Having your child cook with you simply goes with the logic that
anything you have to work for you usually take more interest in.
Children who cook with their parents take more interest in their food
and are more open to eating healthy.
Cooking together is also great way to spend time with your child and
to release their creativity. Your child can offer you a variety ways
to prepare food that you may not have thought of. For example, once I
was making apple crisp and my seven year old niece said that I should
cut out the apples with a cookie cutter to make them look like stars.
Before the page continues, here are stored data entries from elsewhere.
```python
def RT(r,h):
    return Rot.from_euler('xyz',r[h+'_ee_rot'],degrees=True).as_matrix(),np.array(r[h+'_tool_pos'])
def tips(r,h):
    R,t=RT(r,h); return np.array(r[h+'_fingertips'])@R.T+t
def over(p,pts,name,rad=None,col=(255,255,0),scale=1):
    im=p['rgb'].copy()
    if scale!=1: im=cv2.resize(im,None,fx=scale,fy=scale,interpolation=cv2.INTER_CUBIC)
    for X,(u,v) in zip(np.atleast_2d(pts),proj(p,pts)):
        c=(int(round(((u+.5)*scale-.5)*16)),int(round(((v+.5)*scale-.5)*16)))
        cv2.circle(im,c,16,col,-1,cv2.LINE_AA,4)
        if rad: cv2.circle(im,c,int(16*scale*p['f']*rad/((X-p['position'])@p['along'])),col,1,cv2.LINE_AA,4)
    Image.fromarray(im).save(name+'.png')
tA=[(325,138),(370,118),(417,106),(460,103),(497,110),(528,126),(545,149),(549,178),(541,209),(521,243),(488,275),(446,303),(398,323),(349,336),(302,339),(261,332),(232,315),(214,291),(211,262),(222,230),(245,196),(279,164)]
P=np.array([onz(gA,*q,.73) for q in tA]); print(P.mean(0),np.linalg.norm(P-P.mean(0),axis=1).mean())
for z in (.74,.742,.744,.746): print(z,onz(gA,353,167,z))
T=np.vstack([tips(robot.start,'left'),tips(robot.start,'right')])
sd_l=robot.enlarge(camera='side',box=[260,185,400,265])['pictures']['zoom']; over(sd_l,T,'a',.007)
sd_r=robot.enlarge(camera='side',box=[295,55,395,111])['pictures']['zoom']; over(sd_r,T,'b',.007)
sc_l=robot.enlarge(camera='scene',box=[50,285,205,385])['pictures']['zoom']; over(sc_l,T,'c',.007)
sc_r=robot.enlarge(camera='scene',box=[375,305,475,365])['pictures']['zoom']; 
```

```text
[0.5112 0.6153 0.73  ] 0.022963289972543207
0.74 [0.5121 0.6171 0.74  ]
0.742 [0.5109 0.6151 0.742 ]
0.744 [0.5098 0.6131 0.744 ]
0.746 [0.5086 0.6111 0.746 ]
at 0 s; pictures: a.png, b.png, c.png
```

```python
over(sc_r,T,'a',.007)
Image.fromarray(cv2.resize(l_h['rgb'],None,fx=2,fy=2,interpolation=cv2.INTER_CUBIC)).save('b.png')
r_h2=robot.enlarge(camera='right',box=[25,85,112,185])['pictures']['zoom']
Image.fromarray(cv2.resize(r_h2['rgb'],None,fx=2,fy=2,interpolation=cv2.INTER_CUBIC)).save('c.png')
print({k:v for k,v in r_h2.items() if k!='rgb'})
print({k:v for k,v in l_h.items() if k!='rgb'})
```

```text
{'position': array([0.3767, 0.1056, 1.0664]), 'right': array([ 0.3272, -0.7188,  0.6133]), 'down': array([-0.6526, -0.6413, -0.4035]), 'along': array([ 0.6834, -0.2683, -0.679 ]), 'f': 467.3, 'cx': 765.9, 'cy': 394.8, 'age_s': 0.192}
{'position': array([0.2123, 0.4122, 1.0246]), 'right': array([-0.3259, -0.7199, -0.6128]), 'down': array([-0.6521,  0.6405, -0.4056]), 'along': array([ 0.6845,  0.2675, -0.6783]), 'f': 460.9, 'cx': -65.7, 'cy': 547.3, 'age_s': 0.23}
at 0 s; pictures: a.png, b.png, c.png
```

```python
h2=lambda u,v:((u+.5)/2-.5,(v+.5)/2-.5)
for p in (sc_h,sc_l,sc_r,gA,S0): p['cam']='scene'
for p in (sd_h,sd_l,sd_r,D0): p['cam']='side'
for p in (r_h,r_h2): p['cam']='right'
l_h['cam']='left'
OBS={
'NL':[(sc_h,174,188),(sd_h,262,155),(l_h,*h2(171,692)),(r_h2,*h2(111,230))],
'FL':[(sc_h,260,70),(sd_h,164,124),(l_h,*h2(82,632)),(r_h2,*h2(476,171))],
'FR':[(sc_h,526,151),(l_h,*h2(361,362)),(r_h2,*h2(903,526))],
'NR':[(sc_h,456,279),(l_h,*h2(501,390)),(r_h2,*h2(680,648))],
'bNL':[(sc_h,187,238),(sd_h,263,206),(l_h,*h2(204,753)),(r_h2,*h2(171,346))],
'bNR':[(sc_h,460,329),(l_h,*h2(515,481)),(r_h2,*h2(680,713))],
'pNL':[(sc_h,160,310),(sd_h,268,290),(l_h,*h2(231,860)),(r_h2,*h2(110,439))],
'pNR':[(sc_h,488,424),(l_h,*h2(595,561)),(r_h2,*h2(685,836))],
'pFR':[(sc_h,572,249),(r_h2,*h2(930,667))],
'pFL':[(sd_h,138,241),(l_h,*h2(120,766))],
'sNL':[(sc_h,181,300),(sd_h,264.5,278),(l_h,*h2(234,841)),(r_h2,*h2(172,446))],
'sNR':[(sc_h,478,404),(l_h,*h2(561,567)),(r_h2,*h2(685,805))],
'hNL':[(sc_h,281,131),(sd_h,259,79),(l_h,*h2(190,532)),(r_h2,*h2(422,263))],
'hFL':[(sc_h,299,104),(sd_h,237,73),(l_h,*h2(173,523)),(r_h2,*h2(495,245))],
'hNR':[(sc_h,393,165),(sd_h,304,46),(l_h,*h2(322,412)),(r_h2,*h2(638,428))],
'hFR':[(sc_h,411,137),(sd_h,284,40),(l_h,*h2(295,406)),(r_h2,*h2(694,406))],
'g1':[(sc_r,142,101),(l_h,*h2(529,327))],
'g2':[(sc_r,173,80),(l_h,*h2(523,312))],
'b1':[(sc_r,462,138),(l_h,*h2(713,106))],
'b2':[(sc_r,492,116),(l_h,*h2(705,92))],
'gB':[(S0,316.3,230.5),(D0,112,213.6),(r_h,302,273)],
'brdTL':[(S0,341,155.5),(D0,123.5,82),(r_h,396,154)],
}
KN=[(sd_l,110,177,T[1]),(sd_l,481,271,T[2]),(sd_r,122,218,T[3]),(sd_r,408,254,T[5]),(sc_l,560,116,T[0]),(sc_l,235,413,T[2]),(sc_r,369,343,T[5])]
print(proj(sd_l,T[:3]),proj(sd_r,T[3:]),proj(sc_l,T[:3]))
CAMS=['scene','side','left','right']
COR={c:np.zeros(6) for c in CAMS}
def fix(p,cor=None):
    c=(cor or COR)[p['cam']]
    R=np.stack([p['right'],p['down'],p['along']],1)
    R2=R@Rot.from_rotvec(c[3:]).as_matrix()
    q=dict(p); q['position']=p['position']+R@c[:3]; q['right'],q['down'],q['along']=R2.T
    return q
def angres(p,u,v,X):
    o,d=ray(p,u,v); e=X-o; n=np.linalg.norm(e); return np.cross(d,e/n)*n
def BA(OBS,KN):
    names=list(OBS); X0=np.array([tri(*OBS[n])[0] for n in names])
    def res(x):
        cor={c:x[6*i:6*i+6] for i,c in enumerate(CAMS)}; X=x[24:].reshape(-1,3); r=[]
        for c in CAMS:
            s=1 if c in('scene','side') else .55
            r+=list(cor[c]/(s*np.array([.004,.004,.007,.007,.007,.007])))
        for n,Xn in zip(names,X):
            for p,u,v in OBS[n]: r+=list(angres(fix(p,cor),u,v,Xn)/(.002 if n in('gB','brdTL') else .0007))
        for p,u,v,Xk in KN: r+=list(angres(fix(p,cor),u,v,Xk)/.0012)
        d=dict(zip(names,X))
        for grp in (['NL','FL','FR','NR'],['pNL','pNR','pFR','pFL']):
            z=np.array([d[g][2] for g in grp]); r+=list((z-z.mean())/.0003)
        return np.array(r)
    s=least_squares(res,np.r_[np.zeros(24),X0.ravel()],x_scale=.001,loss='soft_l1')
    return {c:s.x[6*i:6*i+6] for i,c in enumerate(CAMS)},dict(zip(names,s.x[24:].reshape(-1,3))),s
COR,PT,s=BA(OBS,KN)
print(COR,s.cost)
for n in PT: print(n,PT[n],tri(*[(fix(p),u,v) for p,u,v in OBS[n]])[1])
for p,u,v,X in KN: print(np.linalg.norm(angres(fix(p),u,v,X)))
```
I took her advice. It was a nice touch and my niece was proud of the
pie (that I made!)
In addition, cooking with your child is great time saver. The peeling
and mincing of food preparation can save you a great deal of time if
you ask your child to help out. Finally cooking with your child will
teach your child valuable cooking skills they will need later on in
life. While cooking can be burdensome it doesn't have to be a one
person undertaking. Cook with your child and open your family to
something new and healthy.
Simple Recipes You and Your
Child Can Do
Old
Fashioned Sugar Cookies

There are untold
numbers of sugar cookie recipes circulating throughout the Midwest.
As students of this sweet know, lard makes for a particularly
toothsome cookie, with a texture at once crisp and sandy. For a
cookie that is crisp but also chewy, vegetable shortening is best.
1/2 cup lard or
vegetable shortening melted and cooled
1/2 stick (1/4 cup) unsalted butter, melted and cooled
1 cup sugar plus additional for coating the cookies
1 large egg
1 teaspoon vanilla
2 cups all-purpose flour
2 teaspoons baking soda
3/4 teaspoon salt
In a large bowl stir
together the lard or shortening, the butter, 1 cup of the sugar, the
egg, and the vanilla. Into the bowl sift together the flour, the
baking soda, and the salt and stir the mixture until it forms a dough.
Chill the dough, covered, for at least 2 hours or overnight.
Preheat the oven to
375°F. Roll rounded tablespoons of the dough into balls, roll the
balls in the additional sugar, coating them completely, and arrange
them 3 inches apart on lightly greased baking sheets. Flatten the
balls with the bottom of a glass dipped in the sugar (the edges will
crack slightly) and bake the cookies in batches in the middle of the
oven for 8 to 12 minutes, or until they are pale golden. Transfer the
cookies to racks and let them cool. The cookies keep in an airtight
container for 1 week.
Makes 32
Takes about 35 minutes to make.
Banana Nut Bread
Banana Nut
Bread
1 3/4 cups all purpose flour
2 teaspoons baking powder
3/4 teaspoon salt
1/4 teaspoon baking soda
1 cup mashed ripe bananas
1/2 cup whole milk
1 teaspoon vanilla extract
1/2 cup solid vegetable shortening
1 cup sugar
2 large eggs
1 cup pecans, toasted, chopped
Preheat oven to 350°F. Butter and
flour 9 1/4 x 5 x 2 1/2-inch loaf pan. Whisk together flour, baking
powder, salt and baking soda in medium bowl. In small bowl, mix mashed
bananas, milk and vanilla. Using electric mixer, beat shortening in
large bowl until creamy. Gradually beat in sugar. Add eggs 1 at a
time, beating well after each addition. Beat banana mixture and flour
mixture alternately into shortening mixture in 2 additions each. Stir
in pecans. Transfer to prepared pan.
Bake bread until tester inserted
into center comes out clean, about 1 hour 10 minutes. Cool 5 minutes.
Turn out onto rack and cool completely. (Can be prepared 2 days ahead.